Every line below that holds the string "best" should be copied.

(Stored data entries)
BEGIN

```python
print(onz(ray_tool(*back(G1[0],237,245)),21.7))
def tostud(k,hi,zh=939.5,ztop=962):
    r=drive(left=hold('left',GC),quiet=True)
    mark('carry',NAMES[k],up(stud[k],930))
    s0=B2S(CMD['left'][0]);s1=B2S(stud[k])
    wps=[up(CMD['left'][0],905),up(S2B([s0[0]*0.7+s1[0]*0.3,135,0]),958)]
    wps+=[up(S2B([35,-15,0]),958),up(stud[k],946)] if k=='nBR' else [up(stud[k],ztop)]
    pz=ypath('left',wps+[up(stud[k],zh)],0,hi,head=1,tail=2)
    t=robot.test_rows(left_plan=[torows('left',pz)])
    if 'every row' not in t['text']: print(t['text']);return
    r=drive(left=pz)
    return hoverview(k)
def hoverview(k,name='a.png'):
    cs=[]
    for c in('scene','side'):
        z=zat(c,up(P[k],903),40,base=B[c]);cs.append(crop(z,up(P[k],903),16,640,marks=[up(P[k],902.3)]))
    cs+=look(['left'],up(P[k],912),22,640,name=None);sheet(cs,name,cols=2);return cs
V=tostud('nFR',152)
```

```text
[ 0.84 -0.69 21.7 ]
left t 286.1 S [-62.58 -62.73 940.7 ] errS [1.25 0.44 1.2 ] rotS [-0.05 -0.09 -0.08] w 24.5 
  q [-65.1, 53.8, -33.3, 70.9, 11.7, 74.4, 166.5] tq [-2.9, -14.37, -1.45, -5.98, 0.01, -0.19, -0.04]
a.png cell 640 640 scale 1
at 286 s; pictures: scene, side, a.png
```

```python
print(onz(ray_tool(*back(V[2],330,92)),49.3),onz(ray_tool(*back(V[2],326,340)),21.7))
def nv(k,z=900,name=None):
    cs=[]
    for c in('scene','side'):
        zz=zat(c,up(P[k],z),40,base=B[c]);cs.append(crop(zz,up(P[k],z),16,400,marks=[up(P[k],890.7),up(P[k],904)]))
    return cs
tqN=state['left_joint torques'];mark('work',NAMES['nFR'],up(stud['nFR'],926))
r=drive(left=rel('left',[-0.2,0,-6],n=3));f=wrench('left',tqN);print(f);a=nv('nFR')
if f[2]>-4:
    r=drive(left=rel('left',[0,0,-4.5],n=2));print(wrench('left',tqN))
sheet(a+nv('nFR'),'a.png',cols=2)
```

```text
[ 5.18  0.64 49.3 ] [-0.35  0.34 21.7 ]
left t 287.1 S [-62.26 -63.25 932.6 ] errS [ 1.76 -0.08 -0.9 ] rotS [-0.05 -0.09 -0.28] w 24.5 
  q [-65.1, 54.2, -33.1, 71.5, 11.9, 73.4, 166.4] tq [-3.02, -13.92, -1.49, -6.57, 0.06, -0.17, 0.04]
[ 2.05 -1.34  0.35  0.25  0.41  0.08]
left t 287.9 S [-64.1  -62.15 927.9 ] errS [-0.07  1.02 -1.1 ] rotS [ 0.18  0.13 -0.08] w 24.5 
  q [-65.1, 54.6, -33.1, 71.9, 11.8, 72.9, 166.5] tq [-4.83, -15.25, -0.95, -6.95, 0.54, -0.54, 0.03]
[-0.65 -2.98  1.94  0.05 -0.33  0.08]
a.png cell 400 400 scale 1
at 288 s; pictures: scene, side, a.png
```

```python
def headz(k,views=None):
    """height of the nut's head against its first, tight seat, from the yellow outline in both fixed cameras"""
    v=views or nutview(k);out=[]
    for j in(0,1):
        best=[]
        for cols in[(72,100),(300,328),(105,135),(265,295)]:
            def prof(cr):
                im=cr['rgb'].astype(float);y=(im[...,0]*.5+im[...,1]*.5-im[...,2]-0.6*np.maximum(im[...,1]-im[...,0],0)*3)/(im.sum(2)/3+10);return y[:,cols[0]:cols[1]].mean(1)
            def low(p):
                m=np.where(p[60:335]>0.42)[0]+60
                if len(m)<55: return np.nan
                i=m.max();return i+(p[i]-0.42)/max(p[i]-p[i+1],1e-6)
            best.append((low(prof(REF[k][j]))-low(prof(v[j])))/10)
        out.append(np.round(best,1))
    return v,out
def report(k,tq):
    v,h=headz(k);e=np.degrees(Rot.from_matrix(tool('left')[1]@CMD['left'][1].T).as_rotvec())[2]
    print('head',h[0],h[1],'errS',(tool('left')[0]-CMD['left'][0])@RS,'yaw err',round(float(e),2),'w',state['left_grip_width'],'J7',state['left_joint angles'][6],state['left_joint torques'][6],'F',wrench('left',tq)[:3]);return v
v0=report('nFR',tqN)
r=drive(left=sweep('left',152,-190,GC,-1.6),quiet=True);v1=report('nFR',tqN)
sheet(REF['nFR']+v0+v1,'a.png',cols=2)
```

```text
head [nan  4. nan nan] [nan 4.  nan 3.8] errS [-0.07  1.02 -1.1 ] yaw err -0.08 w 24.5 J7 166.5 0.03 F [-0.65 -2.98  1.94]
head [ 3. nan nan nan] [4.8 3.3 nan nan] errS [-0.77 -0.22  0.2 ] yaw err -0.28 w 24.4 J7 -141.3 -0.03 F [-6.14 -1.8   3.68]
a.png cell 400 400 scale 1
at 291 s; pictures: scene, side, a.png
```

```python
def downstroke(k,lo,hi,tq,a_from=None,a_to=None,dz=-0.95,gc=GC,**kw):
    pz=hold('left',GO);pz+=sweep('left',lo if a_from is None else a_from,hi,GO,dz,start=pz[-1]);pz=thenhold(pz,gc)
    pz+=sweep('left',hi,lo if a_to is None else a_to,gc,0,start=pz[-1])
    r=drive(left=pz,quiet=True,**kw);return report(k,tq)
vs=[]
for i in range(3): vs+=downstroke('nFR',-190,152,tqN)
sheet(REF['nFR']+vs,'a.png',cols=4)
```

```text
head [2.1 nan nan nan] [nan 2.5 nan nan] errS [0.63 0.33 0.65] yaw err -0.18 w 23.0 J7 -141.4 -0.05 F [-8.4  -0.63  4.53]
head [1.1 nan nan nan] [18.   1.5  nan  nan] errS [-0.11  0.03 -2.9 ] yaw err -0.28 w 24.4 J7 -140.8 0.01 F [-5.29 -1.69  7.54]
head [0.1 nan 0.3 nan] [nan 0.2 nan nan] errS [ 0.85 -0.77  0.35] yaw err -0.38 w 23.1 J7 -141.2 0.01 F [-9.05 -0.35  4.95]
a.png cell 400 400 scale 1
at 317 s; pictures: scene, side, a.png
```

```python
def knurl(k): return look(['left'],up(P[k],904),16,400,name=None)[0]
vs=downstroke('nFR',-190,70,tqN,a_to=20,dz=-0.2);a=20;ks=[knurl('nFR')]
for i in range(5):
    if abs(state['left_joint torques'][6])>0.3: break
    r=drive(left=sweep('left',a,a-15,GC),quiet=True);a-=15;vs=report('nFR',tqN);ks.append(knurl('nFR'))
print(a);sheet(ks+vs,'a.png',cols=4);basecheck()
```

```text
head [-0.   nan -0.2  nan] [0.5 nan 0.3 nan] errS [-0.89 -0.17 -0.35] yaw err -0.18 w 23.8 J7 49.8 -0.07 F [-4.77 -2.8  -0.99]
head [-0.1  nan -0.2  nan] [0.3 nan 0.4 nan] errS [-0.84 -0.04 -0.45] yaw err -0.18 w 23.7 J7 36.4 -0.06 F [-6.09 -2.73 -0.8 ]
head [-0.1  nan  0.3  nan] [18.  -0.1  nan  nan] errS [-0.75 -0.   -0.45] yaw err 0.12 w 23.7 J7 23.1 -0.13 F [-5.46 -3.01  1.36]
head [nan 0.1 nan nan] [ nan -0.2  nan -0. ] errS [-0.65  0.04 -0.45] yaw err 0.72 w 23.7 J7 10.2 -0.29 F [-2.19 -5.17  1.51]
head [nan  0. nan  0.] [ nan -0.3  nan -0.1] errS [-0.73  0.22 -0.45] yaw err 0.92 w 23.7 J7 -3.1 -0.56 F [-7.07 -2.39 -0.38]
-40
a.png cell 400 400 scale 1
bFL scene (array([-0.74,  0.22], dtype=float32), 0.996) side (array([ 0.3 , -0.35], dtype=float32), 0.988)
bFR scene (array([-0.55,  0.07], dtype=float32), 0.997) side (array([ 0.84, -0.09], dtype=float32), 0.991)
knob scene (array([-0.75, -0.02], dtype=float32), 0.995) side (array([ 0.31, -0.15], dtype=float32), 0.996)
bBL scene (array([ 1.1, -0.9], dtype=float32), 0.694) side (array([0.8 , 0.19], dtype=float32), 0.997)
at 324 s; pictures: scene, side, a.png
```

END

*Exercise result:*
        best=[]
            best.append((low(prof(REF[k][j]))-low(prof(v[j])))/10)
        out.append(np.round(best,1))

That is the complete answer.